You say, "Sorry!" when other people bump into you too, don't you Margaret. So do I, but I have to say, I think you ARE better at guilt than me. {You've given me food for thought with your theory about being able to excel at guilt. I know, you're sorry...}
The curse of motherhood! Just this week I ate half of a cookie that my daughter handed me - I didn't know she wanted me to save it . . . and I felt guilty. You're in good company.
About that pothole...
About that pothole...
(Very funny, but very sad.)
I do also feel guilty often. I think guilt is sometimes healthy because it shows that the person feeling it is not calloused when it comes to other people. But sometimes when it's too much, like over thinking it, it can be unhealthy.

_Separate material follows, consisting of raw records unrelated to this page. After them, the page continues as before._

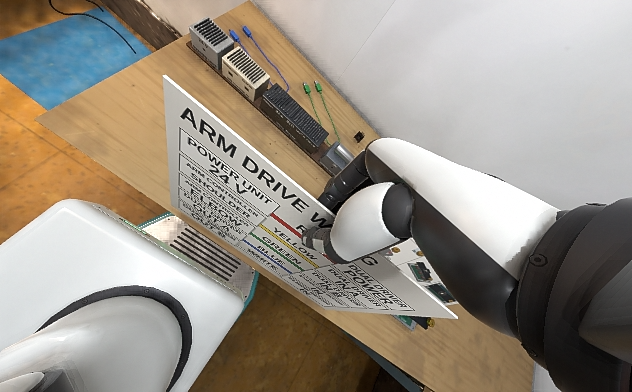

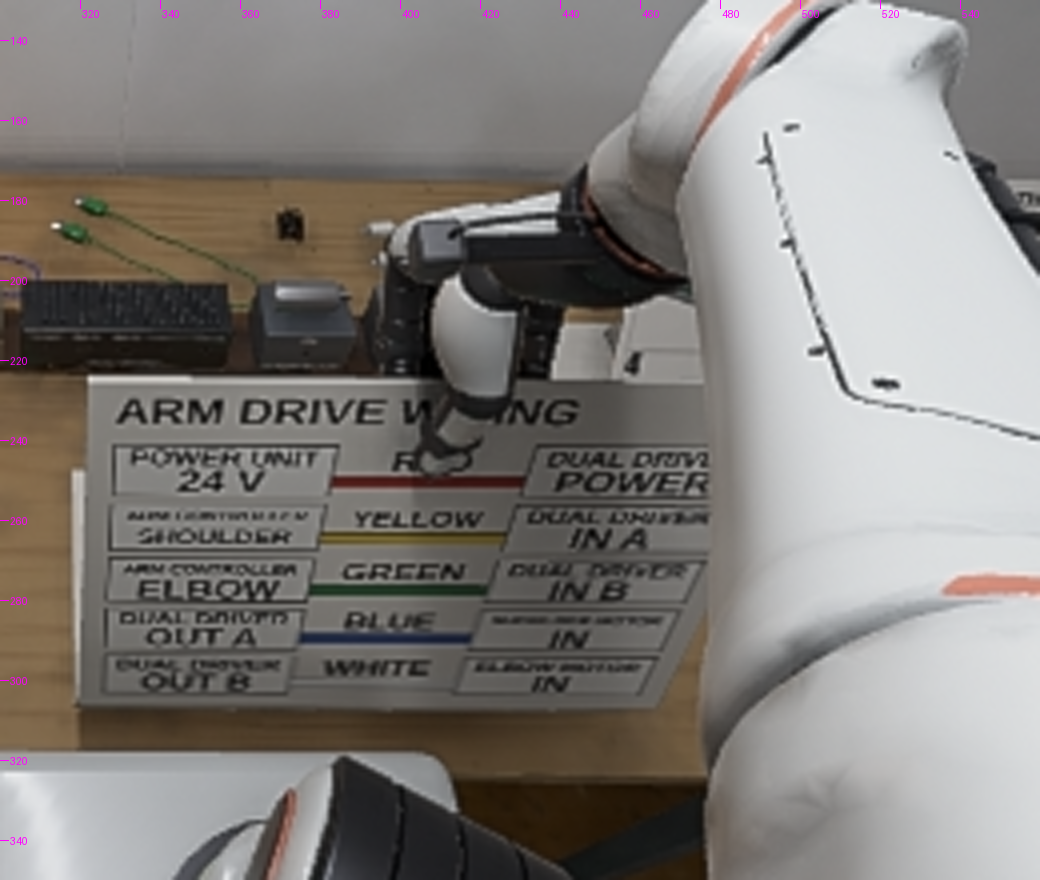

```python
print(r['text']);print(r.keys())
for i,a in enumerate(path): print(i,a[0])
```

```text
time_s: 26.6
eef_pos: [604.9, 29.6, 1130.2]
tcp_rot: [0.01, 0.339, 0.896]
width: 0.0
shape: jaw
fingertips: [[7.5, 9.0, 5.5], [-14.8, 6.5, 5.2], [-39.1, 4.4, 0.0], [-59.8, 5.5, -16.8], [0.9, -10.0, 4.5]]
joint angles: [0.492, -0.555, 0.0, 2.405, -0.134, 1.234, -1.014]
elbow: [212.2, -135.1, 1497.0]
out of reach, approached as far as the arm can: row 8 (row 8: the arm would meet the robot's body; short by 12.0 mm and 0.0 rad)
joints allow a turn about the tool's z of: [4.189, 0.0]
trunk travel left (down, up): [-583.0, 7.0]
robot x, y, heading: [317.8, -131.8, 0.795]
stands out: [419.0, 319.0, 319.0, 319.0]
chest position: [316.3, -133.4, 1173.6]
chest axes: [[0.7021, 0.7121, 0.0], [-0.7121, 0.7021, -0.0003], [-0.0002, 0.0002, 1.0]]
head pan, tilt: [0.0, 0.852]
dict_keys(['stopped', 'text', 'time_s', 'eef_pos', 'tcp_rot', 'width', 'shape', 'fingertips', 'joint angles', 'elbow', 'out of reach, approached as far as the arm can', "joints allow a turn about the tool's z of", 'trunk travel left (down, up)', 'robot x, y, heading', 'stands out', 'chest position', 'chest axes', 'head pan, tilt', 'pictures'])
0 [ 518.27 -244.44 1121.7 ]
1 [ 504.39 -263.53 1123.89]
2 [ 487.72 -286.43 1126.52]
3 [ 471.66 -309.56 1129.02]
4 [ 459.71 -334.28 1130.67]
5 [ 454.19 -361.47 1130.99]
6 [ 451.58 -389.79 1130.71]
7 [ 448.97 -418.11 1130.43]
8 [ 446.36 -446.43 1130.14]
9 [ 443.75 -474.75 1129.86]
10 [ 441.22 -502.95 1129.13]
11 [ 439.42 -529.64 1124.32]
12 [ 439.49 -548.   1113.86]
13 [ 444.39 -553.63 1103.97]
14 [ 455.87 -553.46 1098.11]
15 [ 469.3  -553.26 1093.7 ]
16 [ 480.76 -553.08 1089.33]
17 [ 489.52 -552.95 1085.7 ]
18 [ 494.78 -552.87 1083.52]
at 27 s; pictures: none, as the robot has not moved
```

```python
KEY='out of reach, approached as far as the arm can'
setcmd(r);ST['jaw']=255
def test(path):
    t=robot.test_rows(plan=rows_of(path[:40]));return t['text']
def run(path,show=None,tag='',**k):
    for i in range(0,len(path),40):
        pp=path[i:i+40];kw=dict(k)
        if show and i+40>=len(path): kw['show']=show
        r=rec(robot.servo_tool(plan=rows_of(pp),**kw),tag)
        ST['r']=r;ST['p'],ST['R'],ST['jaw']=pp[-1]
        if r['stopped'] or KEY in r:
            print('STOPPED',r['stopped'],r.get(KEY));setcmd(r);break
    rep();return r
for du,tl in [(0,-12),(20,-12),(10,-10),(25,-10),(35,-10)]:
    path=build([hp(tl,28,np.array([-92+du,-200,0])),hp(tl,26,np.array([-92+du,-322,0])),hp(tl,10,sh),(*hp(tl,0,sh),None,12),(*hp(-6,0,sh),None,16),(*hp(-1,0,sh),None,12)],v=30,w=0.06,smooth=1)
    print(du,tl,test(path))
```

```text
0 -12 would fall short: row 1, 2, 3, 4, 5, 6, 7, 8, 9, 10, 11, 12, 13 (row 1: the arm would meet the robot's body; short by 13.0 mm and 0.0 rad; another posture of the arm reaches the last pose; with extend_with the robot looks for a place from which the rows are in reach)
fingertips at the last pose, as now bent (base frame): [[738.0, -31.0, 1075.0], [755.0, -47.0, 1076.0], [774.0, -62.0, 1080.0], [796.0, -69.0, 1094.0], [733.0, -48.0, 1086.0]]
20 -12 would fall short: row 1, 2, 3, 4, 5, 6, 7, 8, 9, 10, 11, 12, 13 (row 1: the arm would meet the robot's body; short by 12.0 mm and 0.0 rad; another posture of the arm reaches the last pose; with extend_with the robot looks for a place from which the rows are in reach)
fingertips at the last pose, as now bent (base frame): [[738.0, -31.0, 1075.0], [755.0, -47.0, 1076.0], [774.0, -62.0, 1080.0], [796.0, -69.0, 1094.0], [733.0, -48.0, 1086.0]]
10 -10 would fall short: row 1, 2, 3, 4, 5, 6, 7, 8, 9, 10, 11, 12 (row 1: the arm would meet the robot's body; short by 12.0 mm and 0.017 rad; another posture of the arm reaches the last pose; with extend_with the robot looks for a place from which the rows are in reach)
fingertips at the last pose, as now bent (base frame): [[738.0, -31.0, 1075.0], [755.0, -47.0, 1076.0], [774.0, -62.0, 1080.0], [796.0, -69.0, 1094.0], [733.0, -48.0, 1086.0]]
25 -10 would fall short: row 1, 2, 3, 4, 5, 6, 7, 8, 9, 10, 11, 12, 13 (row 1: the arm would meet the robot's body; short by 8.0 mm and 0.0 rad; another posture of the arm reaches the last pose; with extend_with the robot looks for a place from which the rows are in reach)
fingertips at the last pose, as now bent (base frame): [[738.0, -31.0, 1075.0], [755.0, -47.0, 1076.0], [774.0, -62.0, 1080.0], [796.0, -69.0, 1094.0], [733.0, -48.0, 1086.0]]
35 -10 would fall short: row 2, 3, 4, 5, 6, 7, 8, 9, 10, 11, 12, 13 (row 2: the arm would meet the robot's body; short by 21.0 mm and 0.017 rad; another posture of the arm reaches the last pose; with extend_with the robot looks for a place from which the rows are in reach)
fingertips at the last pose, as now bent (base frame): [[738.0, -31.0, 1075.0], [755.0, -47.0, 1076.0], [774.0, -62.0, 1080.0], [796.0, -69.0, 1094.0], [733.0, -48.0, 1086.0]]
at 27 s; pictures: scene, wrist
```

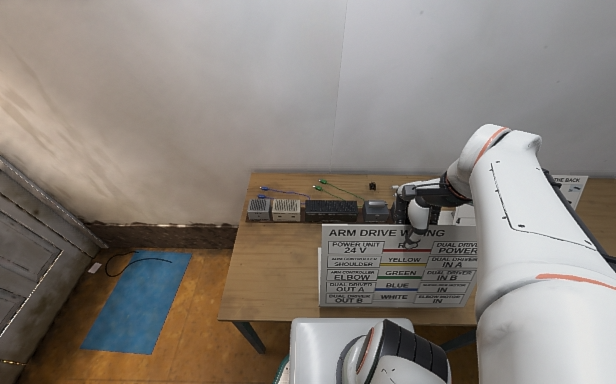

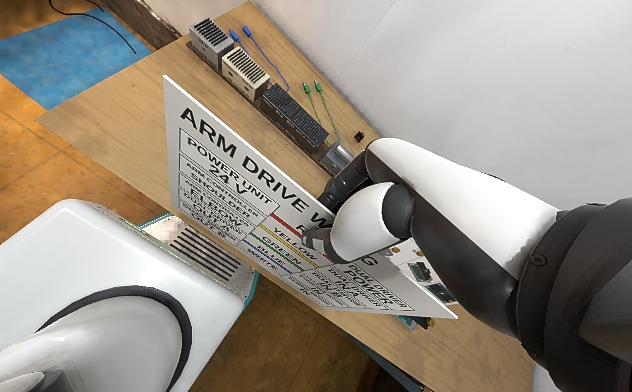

Oh my. I feel awful. Now I've made you all so worried about me. Sorry. Really, I was hoping you'd click on the link and read a recent New York Times article about a research study on guilt and toddlers. It talks about the ways that guilt, in moderation, is a good evolutionary adaptation. But the way they did the study is really interesting and funny/slightly cruel. That being said, I do probably feel more guilt than is healthy, but Hurricane Bill? totally not my fault. The pothole on the other hand...
Margaret, you realize you're feeling guilty because we feel bad that you feel guilty...
AH: Yes. I realize that, and, yes, I do feel bad about that.
MF, I wouldn't take your feelings of guilt seriously as long as they are just an occassional occurance. Only if this were a regular thing would I think, "Hey, maybe I AM guilty!"
Therfore, I just want to reassure you so you can lay aside your guiltiness. So, go in peace & understanding.
It's the folks at the U of Iowa that should feel guilty. Yeesh.
it's my personal opinion that it's always wise to drop in your most important link in first.
you can lead a horse to water but ypou can't make him link
wise woman friday: me
nooooo I'm wise woman Friday
Guilt; it is such wasteful emotion is it not? Satiric, ironic whatever! Your writing's wonderful.
1. Once the child is in middle school it's their job to remember tests, so that one you can let go.
2. The cowlick is your fault. (You know you've got them.)But Grandpa gave them to you.
3. At least the epigenetics aren't your fault until you have grandchildren. So relax about having eaten chicken mcnuggets as a child, for now.
Margaret, only a real guiltaholic could have written that. It's spot-on and the funniest thing I've read in a long time.
wv reinwooh
Sorry, it was just too weird to pass up.
Wow. You are hilarious. I'm reading your blog instead of writing, which is BAD, but you are so good. Keep it up! (And maybe make a book of your posts? I bet it would sell.) I especially love your advice to teenage daughters, Cassandra myth, and reasons not to/to write.